Thanks joereeves. I looked down that housing for hours with a mag lite and thought i maybe saw where the tube went but only saw like what i thought might be half a hole so i wasn't sure. That's why i was looking for confirmation on where the hole really was. I never got it so now i have went ahead and split the outer c asing and pulled the power head. That sucked with no directions. I am only going to hope i can remember where the screws go. It was just as well because even with the power head off the crimped like end of the copper tube wont go back into the hole. Not sure if it is corrosion (which i tried to remove) or some kind of a retainer. Thanks.
 
Refer to the picture I posted. The push nut goes on the end of the water tube, then it sits in the pocket at top of exhaust housing, with the o-ring above it. The o-ring completes the seal with the powerhead. The push nut is supposed to prevent the tube from pulling out, but obviously it failed.
 
The tube location is on the port side about a inch or so from the front.... see the first graphic that "FDGator" included for you above via post reply #6 .
 
The parts breakdown doesn't even show that part. ( the push nut). Not in my evinrude book. Is it the teeth washer that i found when removing exhaust housing from head?If so then during reassembly i need to put one end of copper tube in or against the power head and then put that push nut or spider washer down over the other end of the copper tube and then when putting the exhaust housing back down onto the power head i guide the tube into the hole in the plate where the boot is for the shift rod and in doing so the plate in exhaust housing will force the push nut down the tube until at the point where the exhaust housing and power head meet.
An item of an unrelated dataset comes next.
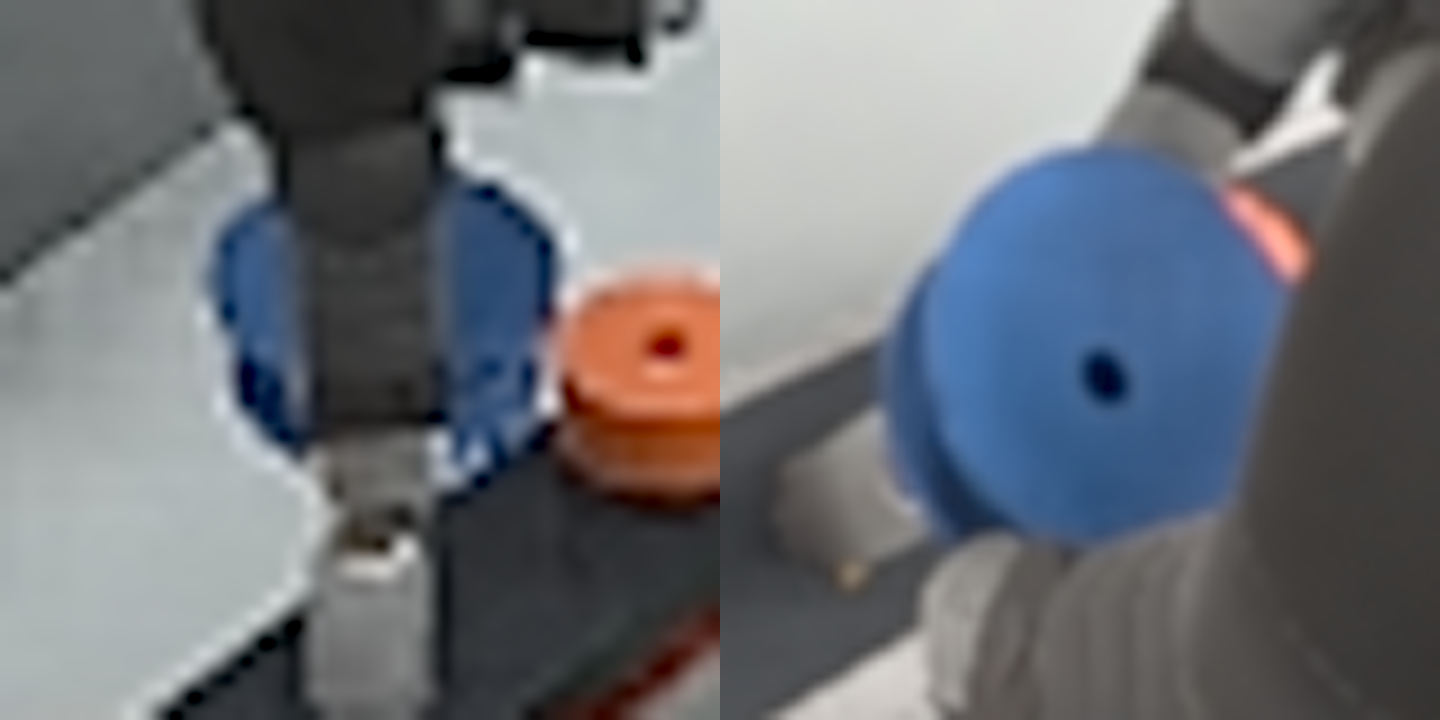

At this position the pinching of that nut or washer will hold the copper tube in or against the power head at least until the lower tube end fits in the impellar housing helping to hold it up there? Also should the power head end of tube fit into the hole at all or just butt up against the opening? Thanks
 
So i found another drawing that shows the water tube with a push nut, washer, and an o ring. The washer looks like what i found (the spider washer). The nut (best i can tell) looks like a ferrel nut. So, looks like the push nut and o ring got lost and can be gotten. The water tube? Mine is sorta bent and kinked a bit. I think it is salvageable. I am heading to the marina to order more parts. In the mean time i guess i can clean up the outer casings and other parts while waiting on parts. I have 3 more motors to mess with (a 1972 4hp ev, a 1975 6hp ev, a 1985 6hp ev, and a mid 70's 6hp i think johnson. They all will start but haven,t really looked at them much. At this point i'm wondering if i picked the wrong one to start with first. But i wanted the hp. Now i'm too far in.